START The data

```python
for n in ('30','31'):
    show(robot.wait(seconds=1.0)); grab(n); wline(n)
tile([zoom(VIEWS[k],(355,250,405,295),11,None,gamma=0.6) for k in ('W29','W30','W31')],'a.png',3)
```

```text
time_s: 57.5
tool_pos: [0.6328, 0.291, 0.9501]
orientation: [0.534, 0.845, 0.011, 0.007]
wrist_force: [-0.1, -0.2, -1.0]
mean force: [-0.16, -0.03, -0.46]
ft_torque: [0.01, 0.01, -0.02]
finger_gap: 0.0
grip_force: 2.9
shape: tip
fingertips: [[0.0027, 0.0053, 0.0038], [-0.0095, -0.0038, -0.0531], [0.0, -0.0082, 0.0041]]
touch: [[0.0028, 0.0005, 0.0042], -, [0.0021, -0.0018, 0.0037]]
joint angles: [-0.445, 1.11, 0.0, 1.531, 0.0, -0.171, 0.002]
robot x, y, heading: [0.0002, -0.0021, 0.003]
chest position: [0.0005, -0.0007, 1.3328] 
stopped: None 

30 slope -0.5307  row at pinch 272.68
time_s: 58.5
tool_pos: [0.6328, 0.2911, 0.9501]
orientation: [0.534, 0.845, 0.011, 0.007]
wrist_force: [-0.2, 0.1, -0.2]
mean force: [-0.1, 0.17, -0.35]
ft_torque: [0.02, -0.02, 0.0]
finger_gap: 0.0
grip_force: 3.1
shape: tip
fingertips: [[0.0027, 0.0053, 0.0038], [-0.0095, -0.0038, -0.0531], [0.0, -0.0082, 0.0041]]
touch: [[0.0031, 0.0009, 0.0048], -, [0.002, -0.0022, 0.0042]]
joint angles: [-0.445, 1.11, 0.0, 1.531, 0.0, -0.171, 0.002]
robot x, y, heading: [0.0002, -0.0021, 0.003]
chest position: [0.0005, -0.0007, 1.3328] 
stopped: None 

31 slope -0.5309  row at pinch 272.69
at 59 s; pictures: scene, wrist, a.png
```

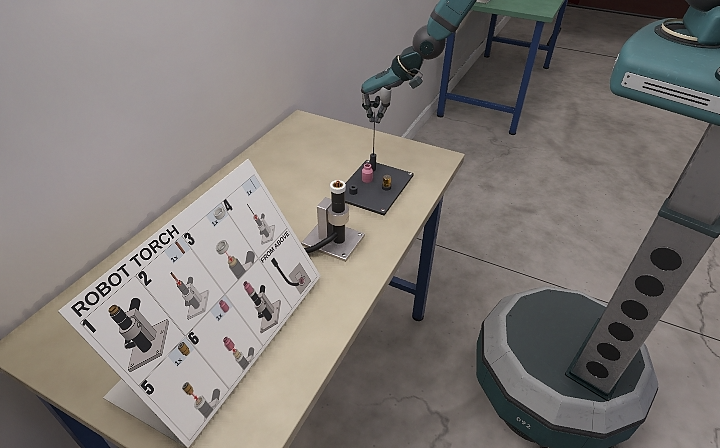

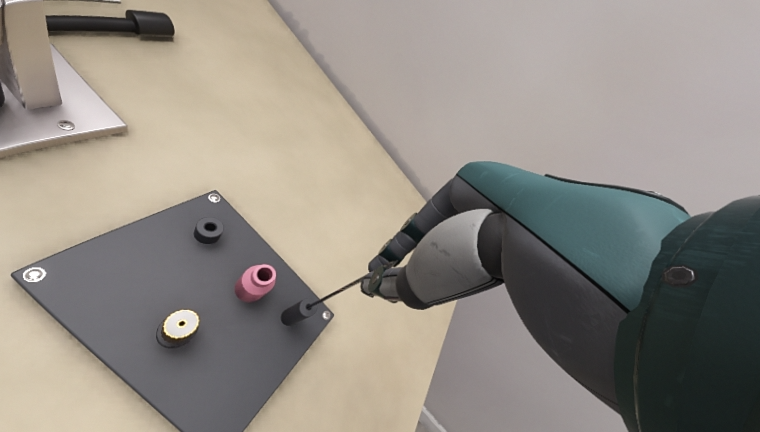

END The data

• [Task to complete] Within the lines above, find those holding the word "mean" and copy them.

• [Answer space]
mean force: [-0.16, -0.03, -0.46]
mean force: [-0.1, 0.17, -0.35]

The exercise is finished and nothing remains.